Zustimmungsfiktion

Auch: Fiktive Freigabe nach Fristablauf

Die Zustimmungsfiktion regelt, dass eine wegen einer Verdachtsmeldung zunächst gestoppte Transaktion als von der Financial Intelligence Unit (FIU) genehmigt gilt, wenn diese nicht innerhalb einer gesetzlich festgelegten Frist widerspricht. Sie verhindert, dass eine Geschäftsbeziehung unbegrenzt in der Schwebe bleibt.

Ausführliche Erklärung

Erstattet ein Makler eine Verdachtsmeldung nach § 43 GwG vor Durchführung einer Transaktion, greift grundsätzlich das Durchführungsverbot: Die Transaktion darf frühestens durchgeführt werden, wenn die FIU zugestimmt hat oder der gesetzliche Zeitraum verstrichen ist, ohne dass die FIU die Fortführung untersagt hat (§ 46 GwG).

Konkret bedeutet die Zustimmungsfiktion:

  • Nach Eingang der Verdachtsmeldung hat die FIU eine bestimmte Frist (in der Regel bis zum Ende des dritten Werktags nach Eingang der Meldung), um die Transaktion zu untersagen oder weitere Ermittlungen einzuleiten.
  • Äußert sich die FIU innerhalb dieser Frist nicht, gilt die Zustimmung zur Durchführung der Transaktion als erteilt – der Makler bzw. die beteiligten Parteien dürfen das Geschäft dann fortsetzen, ohne eine ausdrückliche Freigabe abwarten zu müssen.
  • Untersagt die FIU die Transaktion innerhalb der Frist, bleibt das Durchführungsverbot bestehen, bis die Behörde die Freigabe erteilt oder die Frist auf andere Weise endet (z. B. durch gerichtliche Anordnung im Rahmen strafprozessualer Sicherungsmaßnahmen).

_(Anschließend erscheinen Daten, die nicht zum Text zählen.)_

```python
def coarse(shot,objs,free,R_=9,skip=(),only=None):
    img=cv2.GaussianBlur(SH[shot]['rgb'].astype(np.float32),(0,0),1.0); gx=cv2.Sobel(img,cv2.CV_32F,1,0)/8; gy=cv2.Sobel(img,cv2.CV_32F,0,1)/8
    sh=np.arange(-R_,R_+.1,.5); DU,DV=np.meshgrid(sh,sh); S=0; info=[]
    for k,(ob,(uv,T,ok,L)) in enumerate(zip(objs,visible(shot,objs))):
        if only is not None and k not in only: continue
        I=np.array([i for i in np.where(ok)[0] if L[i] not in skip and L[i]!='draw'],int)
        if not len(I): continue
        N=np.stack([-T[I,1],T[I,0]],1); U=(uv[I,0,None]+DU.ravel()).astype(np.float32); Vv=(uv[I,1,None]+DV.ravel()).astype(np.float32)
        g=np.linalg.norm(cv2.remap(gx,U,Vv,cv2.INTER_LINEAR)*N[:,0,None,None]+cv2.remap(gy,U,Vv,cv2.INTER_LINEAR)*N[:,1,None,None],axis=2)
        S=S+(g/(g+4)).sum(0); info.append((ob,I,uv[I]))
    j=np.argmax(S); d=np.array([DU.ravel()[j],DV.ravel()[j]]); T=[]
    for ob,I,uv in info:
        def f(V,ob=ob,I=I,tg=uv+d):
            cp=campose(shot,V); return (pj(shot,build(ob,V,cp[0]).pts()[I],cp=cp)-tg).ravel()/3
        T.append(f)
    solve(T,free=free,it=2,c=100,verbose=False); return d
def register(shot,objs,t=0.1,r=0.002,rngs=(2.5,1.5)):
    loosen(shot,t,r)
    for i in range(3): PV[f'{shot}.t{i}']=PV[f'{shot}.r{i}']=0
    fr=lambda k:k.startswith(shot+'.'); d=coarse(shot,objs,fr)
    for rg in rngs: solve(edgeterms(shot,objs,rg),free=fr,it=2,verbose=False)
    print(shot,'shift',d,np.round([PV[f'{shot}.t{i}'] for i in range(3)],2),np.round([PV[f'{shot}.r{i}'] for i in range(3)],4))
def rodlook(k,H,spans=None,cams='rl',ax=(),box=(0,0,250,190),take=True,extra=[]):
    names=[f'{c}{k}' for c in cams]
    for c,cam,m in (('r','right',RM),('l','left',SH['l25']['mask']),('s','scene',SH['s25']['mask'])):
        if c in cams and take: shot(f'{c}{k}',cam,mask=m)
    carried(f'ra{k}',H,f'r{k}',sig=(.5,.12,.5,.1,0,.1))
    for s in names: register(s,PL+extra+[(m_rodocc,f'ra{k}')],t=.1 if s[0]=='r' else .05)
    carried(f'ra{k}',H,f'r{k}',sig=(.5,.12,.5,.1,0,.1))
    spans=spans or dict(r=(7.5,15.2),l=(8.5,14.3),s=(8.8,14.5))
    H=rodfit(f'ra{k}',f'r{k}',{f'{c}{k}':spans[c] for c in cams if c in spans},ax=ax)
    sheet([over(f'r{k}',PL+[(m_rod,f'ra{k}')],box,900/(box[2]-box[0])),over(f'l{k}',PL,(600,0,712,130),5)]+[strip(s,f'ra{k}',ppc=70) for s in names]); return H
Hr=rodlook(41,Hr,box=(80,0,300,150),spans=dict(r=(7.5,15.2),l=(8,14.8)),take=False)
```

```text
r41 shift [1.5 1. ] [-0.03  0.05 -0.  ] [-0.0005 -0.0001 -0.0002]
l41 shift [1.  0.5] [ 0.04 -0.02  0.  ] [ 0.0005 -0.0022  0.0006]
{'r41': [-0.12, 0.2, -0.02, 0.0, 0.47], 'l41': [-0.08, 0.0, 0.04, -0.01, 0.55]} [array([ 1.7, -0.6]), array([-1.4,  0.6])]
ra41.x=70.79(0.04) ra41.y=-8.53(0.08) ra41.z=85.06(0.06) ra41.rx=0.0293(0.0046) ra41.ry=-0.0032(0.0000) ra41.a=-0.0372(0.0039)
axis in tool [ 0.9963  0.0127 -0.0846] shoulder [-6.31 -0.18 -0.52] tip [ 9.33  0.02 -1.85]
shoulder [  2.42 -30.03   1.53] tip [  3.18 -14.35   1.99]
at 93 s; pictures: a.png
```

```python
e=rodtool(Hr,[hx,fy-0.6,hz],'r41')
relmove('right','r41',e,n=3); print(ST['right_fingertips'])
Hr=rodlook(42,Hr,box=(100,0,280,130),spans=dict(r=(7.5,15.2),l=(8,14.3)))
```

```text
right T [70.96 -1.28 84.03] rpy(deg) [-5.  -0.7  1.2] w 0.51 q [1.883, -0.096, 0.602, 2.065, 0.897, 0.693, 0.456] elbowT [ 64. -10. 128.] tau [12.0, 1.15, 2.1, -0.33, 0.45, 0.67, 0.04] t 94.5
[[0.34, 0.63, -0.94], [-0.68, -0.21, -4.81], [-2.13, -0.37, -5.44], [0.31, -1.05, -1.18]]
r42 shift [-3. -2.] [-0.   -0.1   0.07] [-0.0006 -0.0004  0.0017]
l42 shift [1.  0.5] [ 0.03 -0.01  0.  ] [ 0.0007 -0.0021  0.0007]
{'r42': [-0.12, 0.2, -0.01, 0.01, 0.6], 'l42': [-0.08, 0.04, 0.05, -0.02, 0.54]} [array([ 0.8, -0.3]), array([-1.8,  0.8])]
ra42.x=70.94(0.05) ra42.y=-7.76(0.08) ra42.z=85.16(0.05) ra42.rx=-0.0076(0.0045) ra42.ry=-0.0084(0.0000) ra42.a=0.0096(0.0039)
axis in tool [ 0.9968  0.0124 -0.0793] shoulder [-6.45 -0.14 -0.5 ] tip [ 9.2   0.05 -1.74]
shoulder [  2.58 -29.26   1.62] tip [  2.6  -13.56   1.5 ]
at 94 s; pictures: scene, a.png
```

Praxisrelevant für den Makler:

  • Die Zustimmungsfiktion betrifft in erster Linie die beteiligten Verpflichteten der Finanzbranche (Banken, Notare), ist aber auch für Makler relevant, wenn sie selbst eine Verdachtsmeldung abgegeben haben und die Transaktion (z. B. Beurkundung, Kaufpreiszahlung) von der Freigabe abhängt.
  • Der Makler sollte den Ablauf der Frist dokumentieren, um im Zweifel nachweisen zu können, dass die Transaktion rechtmäßig fortgesetzt wurde.
  • Das Durchführungsverbot und die Zustimmungsfiktion gelten unabhängig vom Tipping-off-Verbot – der Kunde darf über den Grund der Verzögerung grundsätzlich nicht informiert werden.
  • In der Praxis erfolgt bei Immobiliengeschäften die eigentliche Transaktionsdurchführung meist über den Notar bzw. die finanzierende Bank, sodass die Zustimmungsfiktion häufig auf deren Ebene wirksam wird, auch wenn der Makler die auslösende Verdachtsmeldung erstattet hat.

Beispiel aus der Praxis

Ein Makler meldet der FIU einen Verdachtsfall im Zusammenhang mit einem ungewöhnlich hohen Barzahlungsanteil beim Verkauf einer Gewerbeimmobilie. Die notarielle Beurkundung wird zunächst aufgeschoben. Da die FIU innerhalb der gesetzlichen Frist keinen Widerspruch erhebt, gilt die Transaktion als freigegeben, und der Notar kann den Kaufvertrag wie vorgesehen vollziehen.

Rechtsgrundlage

  • § 46 GwG – Durchführungsverbot und Zustimmungsfiktion nach Fristablauf.
  • § 43 GwG – Grundlage der Verdachtsmeldung, die das Durchführungsverbot auslöst.